Effects of proton irradiation on n+p InGaP solar cells

Abstract

3 MeV proton irradiation effects on ${\mathrm{In}}_{\text{0.5}}{\mathrm{Ga}}_{\text{0.5}}\mathrm{P}$ single junction and ${\mathrm{In}}_{\text{0.5}}{\mathrm{Ga}}_{\text{0.5}}\mathrm{P}/\mathrm{GaAs}$ tandem solar cells have been investigated for the fluence range from ${\text{1×10}}^{11}$ to ${\text{1×10}}^{13}\hspace{0.17em}{\mathrm{cm}}^{\text{−2}}.$ The overall radiation degradation of ${\mathrm{In}}_{\text{0.5}}{\mathrm{Ga}}_{\text{0.5}}\mathrm{P}/\mathrm{GaAs}$ tandem cells was higher than ${\mathrm{In}}_{\text{0.5}}{\mathrm{Ga}}_{\text{0.5}}\mathrm{P}$ single junction cells.

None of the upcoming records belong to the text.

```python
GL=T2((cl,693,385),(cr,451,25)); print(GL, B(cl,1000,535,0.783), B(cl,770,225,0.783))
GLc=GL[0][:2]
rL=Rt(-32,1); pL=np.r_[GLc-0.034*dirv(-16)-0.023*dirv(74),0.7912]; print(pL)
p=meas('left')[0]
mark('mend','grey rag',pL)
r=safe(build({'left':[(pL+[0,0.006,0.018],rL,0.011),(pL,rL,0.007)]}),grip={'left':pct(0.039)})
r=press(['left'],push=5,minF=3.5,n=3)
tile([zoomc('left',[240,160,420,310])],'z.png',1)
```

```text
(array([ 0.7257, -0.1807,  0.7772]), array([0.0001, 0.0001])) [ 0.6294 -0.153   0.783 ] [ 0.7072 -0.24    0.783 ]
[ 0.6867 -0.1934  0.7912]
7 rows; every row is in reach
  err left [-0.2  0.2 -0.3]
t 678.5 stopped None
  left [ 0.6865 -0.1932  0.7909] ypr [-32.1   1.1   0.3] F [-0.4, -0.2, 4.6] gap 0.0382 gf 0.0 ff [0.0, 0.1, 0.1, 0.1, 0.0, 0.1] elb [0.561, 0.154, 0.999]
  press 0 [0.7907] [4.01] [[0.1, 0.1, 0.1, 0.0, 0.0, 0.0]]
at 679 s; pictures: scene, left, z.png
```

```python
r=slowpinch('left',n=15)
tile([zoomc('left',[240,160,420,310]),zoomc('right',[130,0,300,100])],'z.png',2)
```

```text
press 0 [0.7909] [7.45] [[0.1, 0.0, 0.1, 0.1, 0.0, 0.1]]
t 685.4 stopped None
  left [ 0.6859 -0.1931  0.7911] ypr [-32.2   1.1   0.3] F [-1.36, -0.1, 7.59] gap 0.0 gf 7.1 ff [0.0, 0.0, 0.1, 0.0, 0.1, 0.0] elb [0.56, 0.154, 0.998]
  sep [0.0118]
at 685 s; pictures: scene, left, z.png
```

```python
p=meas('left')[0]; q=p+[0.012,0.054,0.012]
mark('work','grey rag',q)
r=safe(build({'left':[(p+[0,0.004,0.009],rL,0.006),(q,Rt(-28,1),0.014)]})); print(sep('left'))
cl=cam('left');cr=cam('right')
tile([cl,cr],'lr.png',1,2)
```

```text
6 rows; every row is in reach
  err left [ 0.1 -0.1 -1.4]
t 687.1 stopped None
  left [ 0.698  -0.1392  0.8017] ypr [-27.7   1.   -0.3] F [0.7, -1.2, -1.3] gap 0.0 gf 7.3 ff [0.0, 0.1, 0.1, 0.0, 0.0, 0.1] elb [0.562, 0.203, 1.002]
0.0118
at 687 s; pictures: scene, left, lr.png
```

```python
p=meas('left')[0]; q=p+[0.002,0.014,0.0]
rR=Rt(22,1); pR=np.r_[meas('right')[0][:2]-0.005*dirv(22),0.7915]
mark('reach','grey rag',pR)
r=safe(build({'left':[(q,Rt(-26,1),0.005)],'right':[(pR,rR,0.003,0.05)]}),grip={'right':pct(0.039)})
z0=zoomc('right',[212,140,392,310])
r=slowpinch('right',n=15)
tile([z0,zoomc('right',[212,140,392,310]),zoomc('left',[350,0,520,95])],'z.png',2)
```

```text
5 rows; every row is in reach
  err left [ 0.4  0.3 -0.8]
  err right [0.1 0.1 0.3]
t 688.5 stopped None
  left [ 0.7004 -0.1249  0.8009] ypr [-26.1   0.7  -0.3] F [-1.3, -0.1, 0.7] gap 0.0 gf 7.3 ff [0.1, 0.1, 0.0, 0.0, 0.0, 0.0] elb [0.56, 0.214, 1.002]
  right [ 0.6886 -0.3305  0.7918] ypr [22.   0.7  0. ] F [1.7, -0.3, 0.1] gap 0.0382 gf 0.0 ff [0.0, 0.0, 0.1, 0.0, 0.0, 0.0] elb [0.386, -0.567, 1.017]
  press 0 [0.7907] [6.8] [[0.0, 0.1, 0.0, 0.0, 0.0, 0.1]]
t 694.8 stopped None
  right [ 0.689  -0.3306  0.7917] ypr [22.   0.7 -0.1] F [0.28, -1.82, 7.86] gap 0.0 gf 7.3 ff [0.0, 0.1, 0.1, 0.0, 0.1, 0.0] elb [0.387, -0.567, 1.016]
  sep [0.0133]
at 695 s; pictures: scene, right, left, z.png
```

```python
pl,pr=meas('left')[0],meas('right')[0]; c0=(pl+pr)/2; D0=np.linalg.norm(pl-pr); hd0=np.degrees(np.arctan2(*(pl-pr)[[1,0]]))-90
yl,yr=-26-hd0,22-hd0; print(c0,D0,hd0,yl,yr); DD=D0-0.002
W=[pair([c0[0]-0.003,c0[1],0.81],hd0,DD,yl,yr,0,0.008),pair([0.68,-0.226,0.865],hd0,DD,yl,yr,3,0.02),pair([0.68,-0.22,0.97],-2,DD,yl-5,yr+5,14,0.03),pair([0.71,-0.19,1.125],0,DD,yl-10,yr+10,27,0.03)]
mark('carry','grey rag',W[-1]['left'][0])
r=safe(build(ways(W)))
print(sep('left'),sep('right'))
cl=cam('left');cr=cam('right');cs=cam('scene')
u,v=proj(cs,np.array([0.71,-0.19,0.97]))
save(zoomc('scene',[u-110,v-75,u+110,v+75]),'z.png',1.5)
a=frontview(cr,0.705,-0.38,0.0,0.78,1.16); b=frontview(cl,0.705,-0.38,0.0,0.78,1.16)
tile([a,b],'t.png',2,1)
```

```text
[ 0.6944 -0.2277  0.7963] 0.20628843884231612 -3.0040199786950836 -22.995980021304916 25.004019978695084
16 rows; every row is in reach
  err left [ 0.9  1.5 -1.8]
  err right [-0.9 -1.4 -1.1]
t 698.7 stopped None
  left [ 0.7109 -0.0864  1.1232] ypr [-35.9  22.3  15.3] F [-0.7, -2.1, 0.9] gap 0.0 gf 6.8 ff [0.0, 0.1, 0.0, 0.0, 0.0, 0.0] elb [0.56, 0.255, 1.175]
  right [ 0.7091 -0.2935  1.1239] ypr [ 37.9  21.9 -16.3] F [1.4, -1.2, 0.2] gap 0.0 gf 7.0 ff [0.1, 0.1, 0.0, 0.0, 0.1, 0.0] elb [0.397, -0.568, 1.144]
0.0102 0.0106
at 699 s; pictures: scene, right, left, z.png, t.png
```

It was observed that the spectral response of the GaAs bottom cell degrades more than the InGaP top cell. Proton irradiation decreases the longer wavelength spectral response more significantly than the shorter wavelength in both ${\mathrm{In}}_{\text{0.5}}{\mathrm{Ga}}_{\text{0.5}}\mathrm{P}$ and ${\mathrm{In}}_{\text{0.5}}{\mathrm{Ga}}_{\text{0.5}}\mathrm{P}/\mathrm{GaAs}$ cells. The difference in the degradation properties of $n^{+}p$ and $p^{+}n$ polarity InGaP solar cells is discussed. The radiation response of a tandem $n^{+}p$ InGaP/GaAs cell is very nearly that which is predicted from the information of these two cells independently. The minority-carrier diffusion length in the base layer was determined from the spectral response data. The minority-carrier diffusion length damage coefficient $K_L$ was analyzed for ${\mathrm{In}}_{\text{0.5}}{\mathrm{Ga}}_{\text{0.5}}\mathrm{P}$ and GaAs cells. The minority-carrier injection-enhanced annealing of radiation-induced defects in ${\mathrm{In}}_{\text{0.5}}{\mathrm{Ga}}_{\text{0.5}}\mathrm{P}$ and ${\mathrm{In}}_{\text{0.5}}{\mathrm{Ga}}_{\text{0.5}}\mathrm{P}/\mathrm{GaAs}$ cells were also observed.